The aspects of the present invention are advantageous in that the production cycle is controlled by the parameters that affect the production of the well 10. Specifically, the well 10 enters the on time mode only when a beneficial casing pressure and sales line pressure differential is reached. In this respect, the plunger 40 is accorded a higher probability that it will reach the lubricator and deliver the fluid and gases. Thereafter, the well 10 continues to produce sales flow until the production gas flow drops below a predetermined threshold rate. In this respect, the sales flow period is not cut short by a predetermined time period as taught in the prior art.

An exemplary method of the present invention may be summarized as shown in FIG. 2. Using the plunger lift system described above, the system is in the off time mode, shown as step 2-5. W en the ON pressure differential is reached, the controller initiates the ON time mode as shown in step 2-1. During the on time mode, the controller looks for a closed contact switch such as sensing the plunger at the surface. When the closed contact switch is detected, the controller initiates the differential time delay, shown as step 2-2, to allow for removal of fluid from the tubing. At the expiration of the differential time delay, the controller initiates the sales time for production gas flow, shown as step 2-3. Th sales time ends when the OFF pressure differential is met. At the beginning of the off-cycle, the controller initiates the plunger fall time to give the plunger sufficient time to all back down the wellbore as show in step 2-4. At the end of plunger fall time, the system enters the off time mode as shown in step 2-5. During off time mode, the controller makes adjustments to the operating parameters to optimize the well. If the ON pressure differential is adjusted, the cycle will start over when the new ON pressure differential is met.

Gas Lift System

The aspects of the present invention are also applicable to optimizing a gas lift system 108. As shown in FIG. 3, the gas lift well 110 includes a wellbore 112 which is lined with casing 114 and a string of production tubing 115 co-axially disposed therein. The production tubing 115 extends from the bottom to the surface of the well 110, where a shut-in valve 120 is located to close the tubing 115 and shut-in the well 110. A delivery line 135 is disposed at the other end of the shut-in valve 120 and includes a compressor 130 and a sales valve 137 to close the delivery line 135. A gas line 140 having a bypass valve 145 is disposed between the compressor 130 and the sales valve 137 to inject compressed gas into the wellbore 112.

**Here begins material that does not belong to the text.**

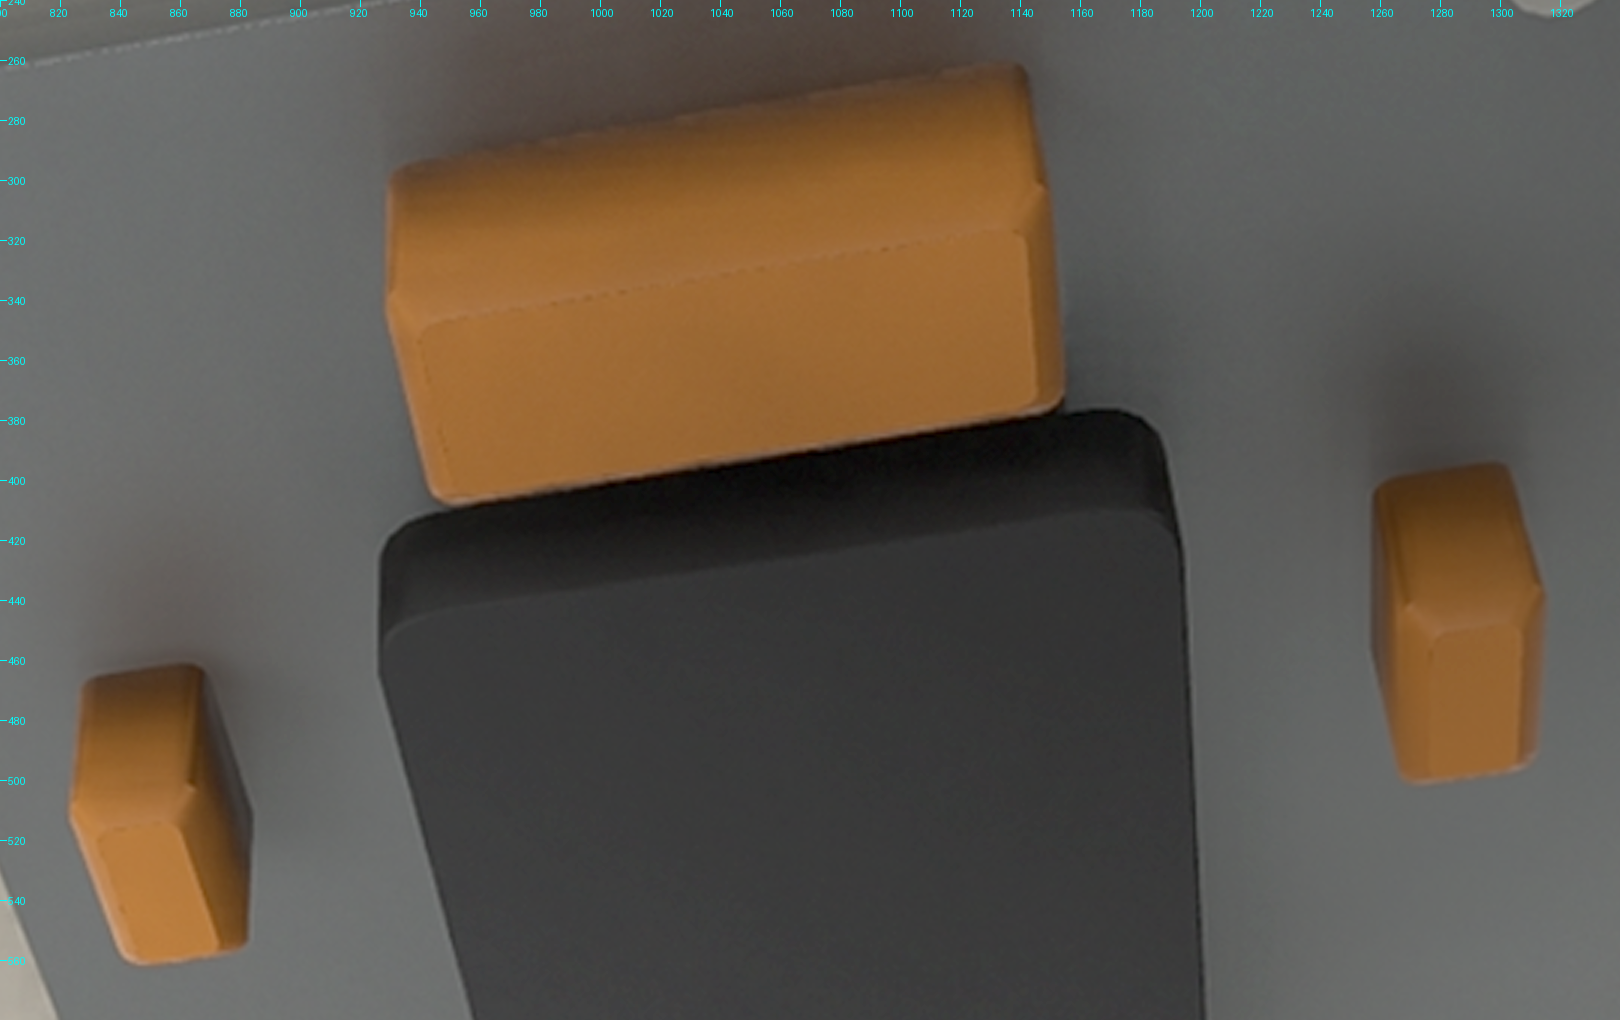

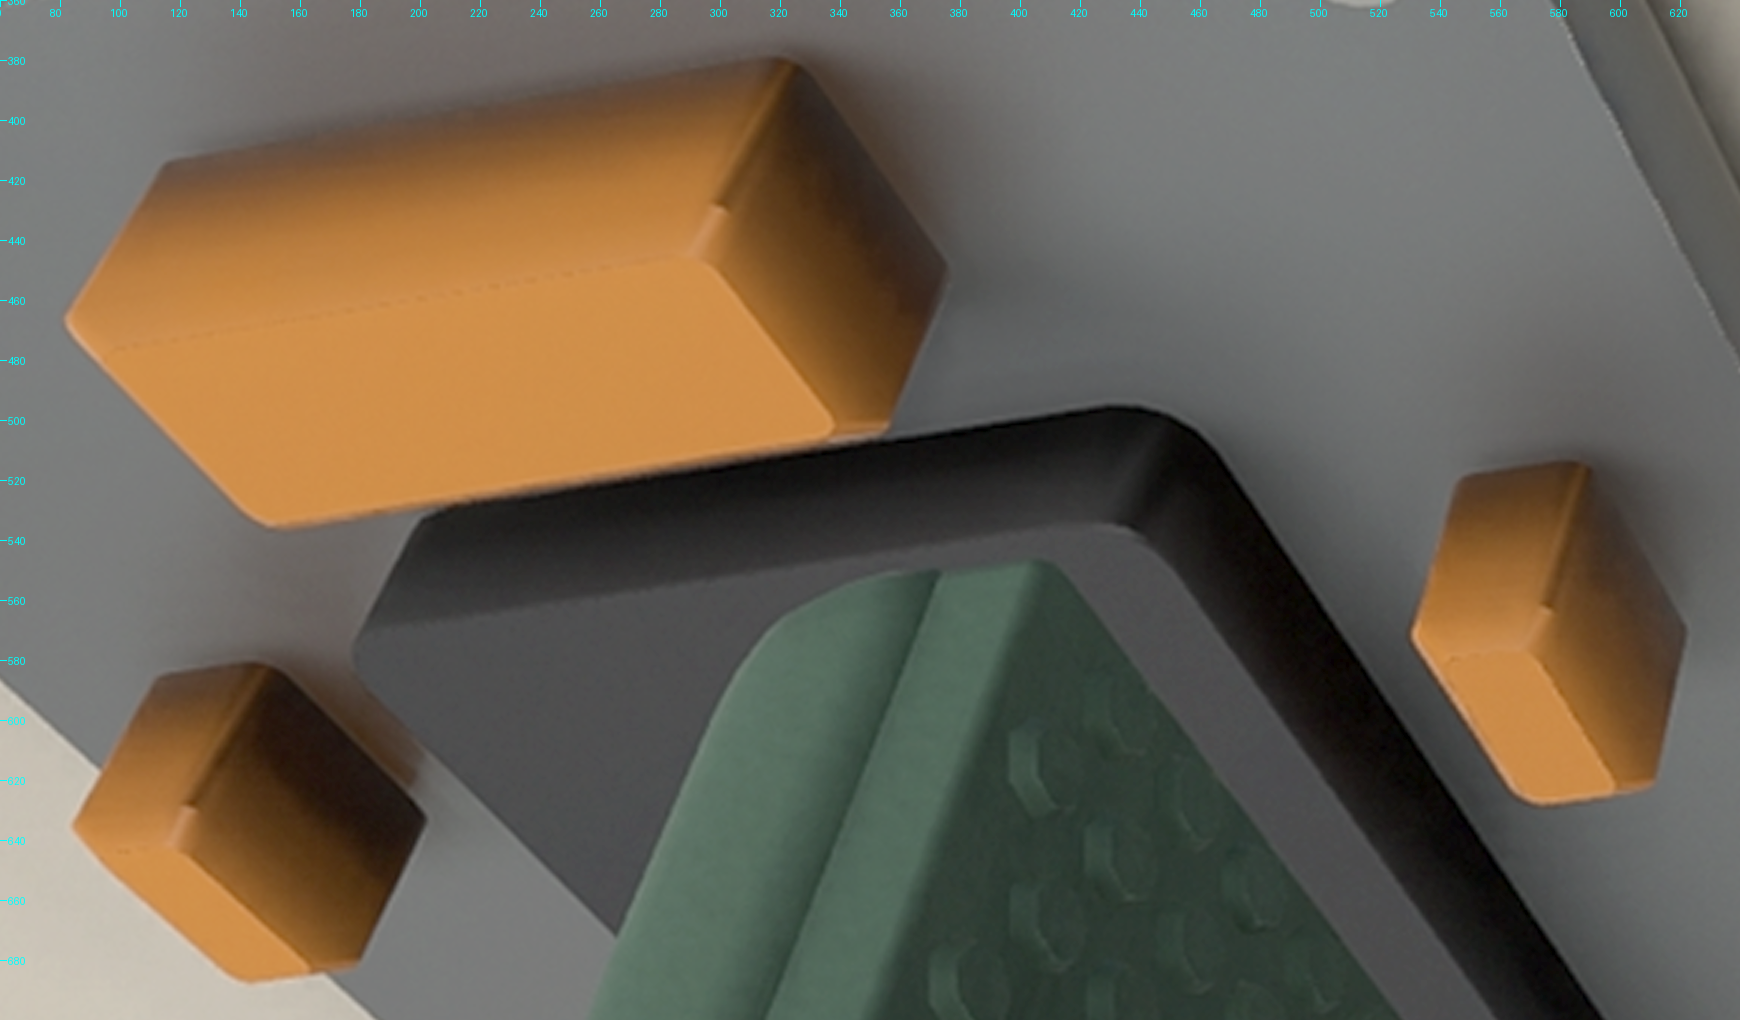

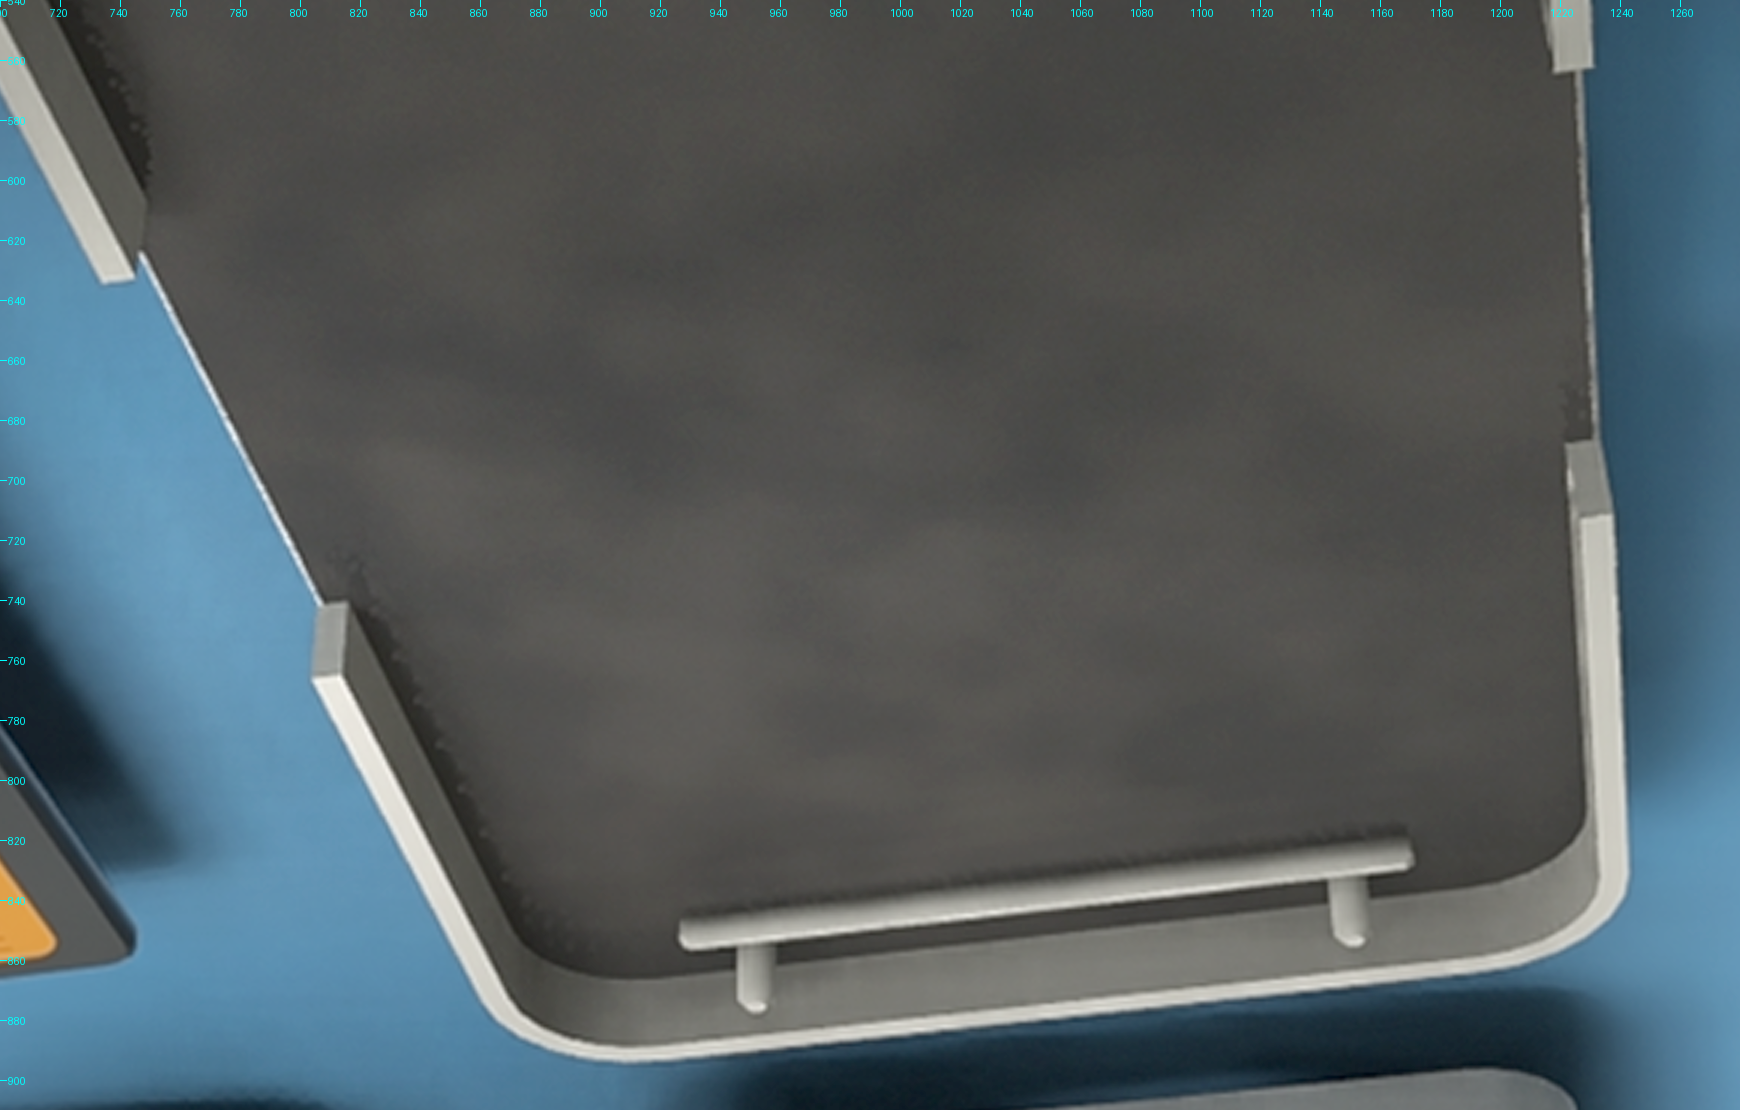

A pressure differential transducer 150 and a plate 152 having an orifice 154 therein is disposed between the shut-in valve 120 and the compressor 130. Pressure sensors 156, 158 are placed in front of and behind the orifice 154 to measure the gas flow, or pressure differential, across the orifice 154. The pressure differential transducer 150 sends the measured pressure differential to a controller 160 for processing and executing in accordance with the aspects of the present invention.

In operation, the gas lift system 108 is in the on-cycle with the shut-in valve 120 and the sales valve 137 opened and the bypass valve 145 closed to gas flow. The pressure differential transducer 150 receives the readings from the sensors 156, 158 and calculates the pressure differential across the orifice 154. The controller 150 compares the measured pressure differential to a predetermined "OFF" pressure differential.

When the measured pressure differential drops to or below the OFF pressure differential, indicating that the production gas flow rate is slow, the controller 160 will initiate the off-cycle by closing the sales valve 137 and opening the bypass valve 145. Compressed gas leaving the compressor 130 enters the bypass line 140 and is delivered back to the wellbore 112 thereby causing the casing pressure to increase. As the casing pressure increases, the gas flow across the orifice 154 will also increase. It must be noted that although the term "off-cycle" is used, the well 110 is not shut-in because the production is recycled through the compressor 130 and back to the well 110.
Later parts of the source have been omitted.